Surprisingly, the Sikh leaders did not meet the Congress leaders to seek the kind of constitutional guarantees they had demanded from Mr Jinnah. The fate of the Sikhs was thus inevitably sealed as a part of the Hindu India. The author, however, feels:
“The Sikh leaders made the right choice in the long run. Keeping in view their culture, history and past traditions, which were more akin to the Indian tradition than to Islamic tradition, they opted to link their destinies with India. Joining Pakistan by the Sikhs would have been just like their joining hands with Ahmed Shah Abdali to build an Afghan kingdom in the Punjab, which, according to Rattan Singh Bhangoo, the immortal author of the Panth Parkash, was mingling fire with gun-powder.”
Lord Mountbatten announced his plan on June 3, 1947, laying guidelines for partition of the Punjab. Lahore, Rawalpindi and Multan Divisions were declared as Muslim majority areas. A boundary commission was to be set up to draw the dividing line.

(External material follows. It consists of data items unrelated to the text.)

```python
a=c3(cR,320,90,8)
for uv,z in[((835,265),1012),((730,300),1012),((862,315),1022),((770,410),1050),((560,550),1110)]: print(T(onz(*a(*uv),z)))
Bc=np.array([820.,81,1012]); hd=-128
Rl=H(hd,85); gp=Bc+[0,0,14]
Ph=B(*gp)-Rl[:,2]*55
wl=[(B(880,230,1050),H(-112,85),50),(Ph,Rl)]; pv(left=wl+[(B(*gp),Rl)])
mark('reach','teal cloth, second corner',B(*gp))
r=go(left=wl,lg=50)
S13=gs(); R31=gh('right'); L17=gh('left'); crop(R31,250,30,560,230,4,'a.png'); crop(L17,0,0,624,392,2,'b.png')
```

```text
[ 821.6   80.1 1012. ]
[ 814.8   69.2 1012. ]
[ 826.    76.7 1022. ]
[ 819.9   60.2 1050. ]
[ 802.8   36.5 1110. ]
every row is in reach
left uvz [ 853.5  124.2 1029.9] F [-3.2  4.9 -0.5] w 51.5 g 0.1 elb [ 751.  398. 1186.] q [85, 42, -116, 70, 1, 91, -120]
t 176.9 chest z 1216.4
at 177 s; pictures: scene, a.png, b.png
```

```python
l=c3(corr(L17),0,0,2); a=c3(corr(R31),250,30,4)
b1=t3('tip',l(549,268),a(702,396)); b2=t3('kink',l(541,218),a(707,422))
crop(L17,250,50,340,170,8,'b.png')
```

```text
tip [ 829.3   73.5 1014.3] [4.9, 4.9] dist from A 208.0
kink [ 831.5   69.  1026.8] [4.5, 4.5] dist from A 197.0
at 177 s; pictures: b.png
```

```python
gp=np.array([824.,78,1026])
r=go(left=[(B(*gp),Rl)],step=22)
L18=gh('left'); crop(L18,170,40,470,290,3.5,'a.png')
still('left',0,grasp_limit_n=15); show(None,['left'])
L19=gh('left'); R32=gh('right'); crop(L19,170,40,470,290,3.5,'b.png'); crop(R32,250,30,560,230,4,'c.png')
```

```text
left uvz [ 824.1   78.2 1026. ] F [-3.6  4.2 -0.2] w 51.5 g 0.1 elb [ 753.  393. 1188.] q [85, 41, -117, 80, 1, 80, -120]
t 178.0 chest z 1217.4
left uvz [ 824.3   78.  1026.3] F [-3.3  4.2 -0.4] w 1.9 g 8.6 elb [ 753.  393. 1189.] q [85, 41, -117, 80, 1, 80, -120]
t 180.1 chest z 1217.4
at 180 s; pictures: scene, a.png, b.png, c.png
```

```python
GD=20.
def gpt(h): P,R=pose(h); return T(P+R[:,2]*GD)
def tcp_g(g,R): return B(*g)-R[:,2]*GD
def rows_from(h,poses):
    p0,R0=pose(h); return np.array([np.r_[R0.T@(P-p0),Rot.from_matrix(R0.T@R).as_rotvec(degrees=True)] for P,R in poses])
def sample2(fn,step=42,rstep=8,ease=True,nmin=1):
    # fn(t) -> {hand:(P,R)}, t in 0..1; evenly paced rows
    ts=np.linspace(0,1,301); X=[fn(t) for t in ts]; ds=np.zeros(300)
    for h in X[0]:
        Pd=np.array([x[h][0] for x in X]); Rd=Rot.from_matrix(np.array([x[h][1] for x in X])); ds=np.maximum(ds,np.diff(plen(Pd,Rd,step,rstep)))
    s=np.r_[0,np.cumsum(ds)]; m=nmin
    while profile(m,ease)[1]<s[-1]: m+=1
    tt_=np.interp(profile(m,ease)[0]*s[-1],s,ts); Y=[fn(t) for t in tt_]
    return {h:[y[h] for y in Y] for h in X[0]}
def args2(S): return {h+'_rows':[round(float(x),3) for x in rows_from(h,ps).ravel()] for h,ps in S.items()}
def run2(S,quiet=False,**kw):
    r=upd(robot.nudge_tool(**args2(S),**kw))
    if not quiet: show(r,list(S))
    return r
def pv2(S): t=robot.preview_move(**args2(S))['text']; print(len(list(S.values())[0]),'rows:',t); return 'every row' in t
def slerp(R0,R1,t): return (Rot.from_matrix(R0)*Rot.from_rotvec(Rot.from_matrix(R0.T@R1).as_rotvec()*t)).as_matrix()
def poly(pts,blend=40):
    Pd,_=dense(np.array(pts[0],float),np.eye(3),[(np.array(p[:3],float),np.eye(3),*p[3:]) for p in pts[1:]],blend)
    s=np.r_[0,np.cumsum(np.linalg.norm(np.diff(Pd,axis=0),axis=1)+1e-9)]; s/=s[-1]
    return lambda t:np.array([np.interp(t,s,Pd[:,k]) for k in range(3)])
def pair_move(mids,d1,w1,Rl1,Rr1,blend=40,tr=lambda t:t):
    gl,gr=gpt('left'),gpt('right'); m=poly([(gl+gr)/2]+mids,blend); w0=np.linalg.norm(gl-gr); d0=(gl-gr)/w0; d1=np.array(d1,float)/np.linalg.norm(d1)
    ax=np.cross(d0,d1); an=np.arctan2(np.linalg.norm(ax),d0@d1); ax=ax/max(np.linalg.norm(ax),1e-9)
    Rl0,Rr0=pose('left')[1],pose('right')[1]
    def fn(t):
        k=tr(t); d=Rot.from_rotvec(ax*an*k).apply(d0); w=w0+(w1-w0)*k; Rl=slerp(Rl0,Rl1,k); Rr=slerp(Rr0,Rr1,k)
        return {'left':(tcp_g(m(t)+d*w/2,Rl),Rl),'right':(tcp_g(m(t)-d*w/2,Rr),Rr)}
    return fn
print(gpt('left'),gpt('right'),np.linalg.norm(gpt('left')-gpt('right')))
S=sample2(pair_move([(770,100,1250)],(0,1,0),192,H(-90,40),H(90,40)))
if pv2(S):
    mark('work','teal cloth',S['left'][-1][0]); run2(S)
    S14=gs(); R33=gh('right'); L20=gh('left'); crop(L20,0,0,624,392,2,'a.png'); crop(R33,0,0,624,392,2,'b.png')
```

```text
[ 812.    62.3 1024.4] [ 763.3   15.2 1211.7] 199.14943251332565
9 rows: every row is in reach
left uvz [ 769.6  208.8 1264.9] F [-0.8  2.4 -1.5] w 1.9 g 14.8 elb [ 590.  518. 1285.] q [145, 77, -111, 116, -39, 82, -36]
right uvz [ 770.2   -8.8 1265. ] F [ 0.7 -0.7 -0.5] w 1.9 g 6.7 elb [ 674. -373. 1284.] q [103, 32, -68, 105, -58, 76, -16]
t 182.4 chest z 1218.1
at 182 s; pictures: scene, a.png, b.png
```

“Giani Kartar Singh, President of Shiromani Alaki Dal said on June 16, 1947, “The Sikhs will not rest contented till the boundary line is demarcated in such a way that it leaves at least 85 per cent Sikhs in India and both the states of Pakistan and India are committed to facilitate the migration of the remaining 15 per cent Sikh population from Pakistan to India.“
The book gives a detailed account of the developments related to the demarcation of the boundary and the unsuccessful efforts made to save Nanakana Sahib and other gurdwaras in the adjoining areas, as also to seek an orderly exchange of populations. However, neither the Congress nor the Muslims listened. The British were in a haste to quit. So, the inevitable result was the worst riots ever witnessed in world history, enforced uprooting of population on an unprecedented scale accompanied by sufferings and mass killings of innocent people on both sides of the border. The author gives a vivid description of the holocaust that followed.
Sarar Baldev Singh, who had been included in the Interim Government against the wishes of Master Tara Singh and without approval of the Shiromani Akal Dal, played an unfortunate role. The author reports:
1. “Before supporting the 3rd June Plan, popularly known as Mountbatten Partition Plan, he did not consult Shiromani Akali Dal. Giani Kartar Singh who was President of Shiromani Akali Dal in 1947 complained about it to Evan Jenkins, the Governor of Punjab, during his interview with him.”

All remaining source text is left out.